COLOMBIA AL BORDE DE

Por: Álvaro Enrique Parada

La historia de Colombia está escrita en todas las versiones y realidades que a su extremo el relator de la misma influenciará, sólo el tiempo se encarga de plasmar los hechos y atar los cabos para poder discernir cual de esas versiones encadena en la presumible veracidad, siendo un tema que apasiona indagar del ¿por qué llegamos a donde estamos hoy?.

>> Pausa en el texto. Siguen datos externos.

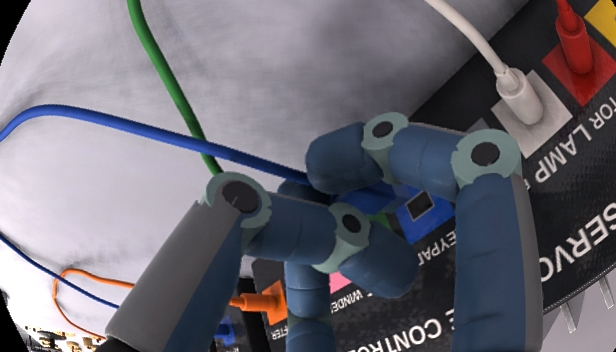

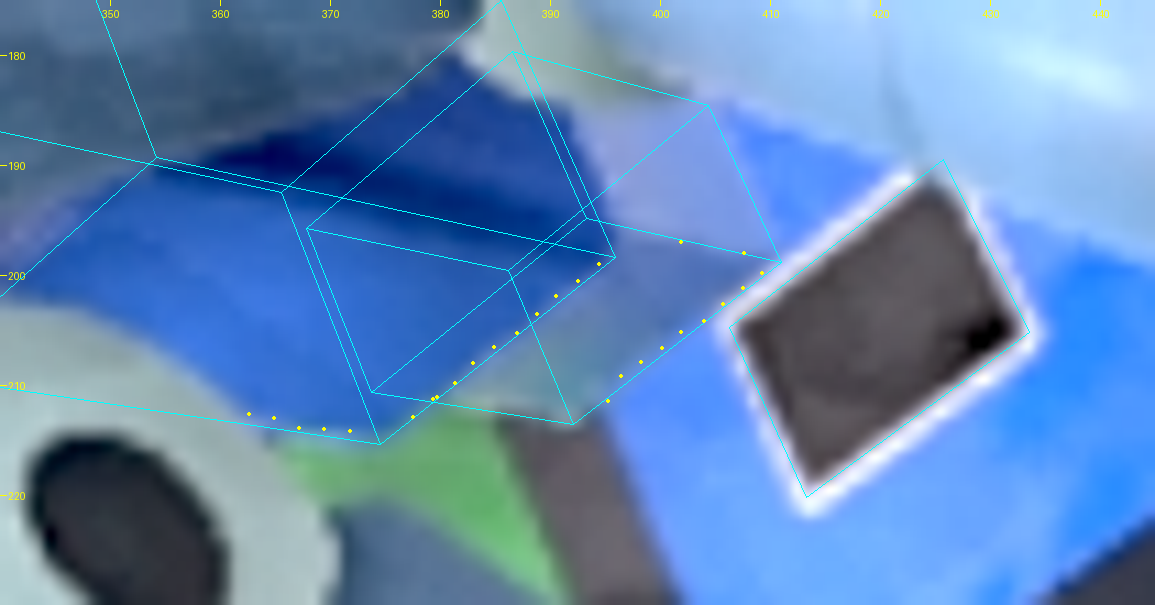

La violencia engendra violencia, dice ese adagio popular, remontarnos al “Bogotazo”, con el magnicidio del caudillo Jorge Eliécer Gaitán, que nos lleva al pasado donde liberales y conservadores enfrentados, originaron el conflicto con la sangre de un pueblo que los seguía, pero los ideales políticos terminaron repartiendo el poder, y la rebelión no se hizo esperar hasta nuestro días, donde no existe ideología al permear el narcotráfico desde los 80 y que hoy se mantiene junto con la explotación ilegal de recursos minerales, es la razón absurda de continuar en conflicto de intereses, en complicidad con el mismo Estado, pues en “río revuelto, ganancia de pescadores…” Este hecho fue ampliamente denunciado por el segundo caudillo en la historia reciente, Luis Carlos Galán Sarmiento, quien junto a otros mártires desenmascararon socios líderes en la política y con nombres señalaron a unos, mientras otros iniciando y menos populares, son en la actualidad herederos de ese maldito pasado…


Es aberrante escudriñar quienes son los más aguerridos opositores del cambio, que no permiten hacer con tan miserables argucias amañadas en los poderes legislativo y judicial, para opacar cualquier iniciativa que reforme y mejore las condiciones que desde hace 70 años vienen pidiendo los nadies…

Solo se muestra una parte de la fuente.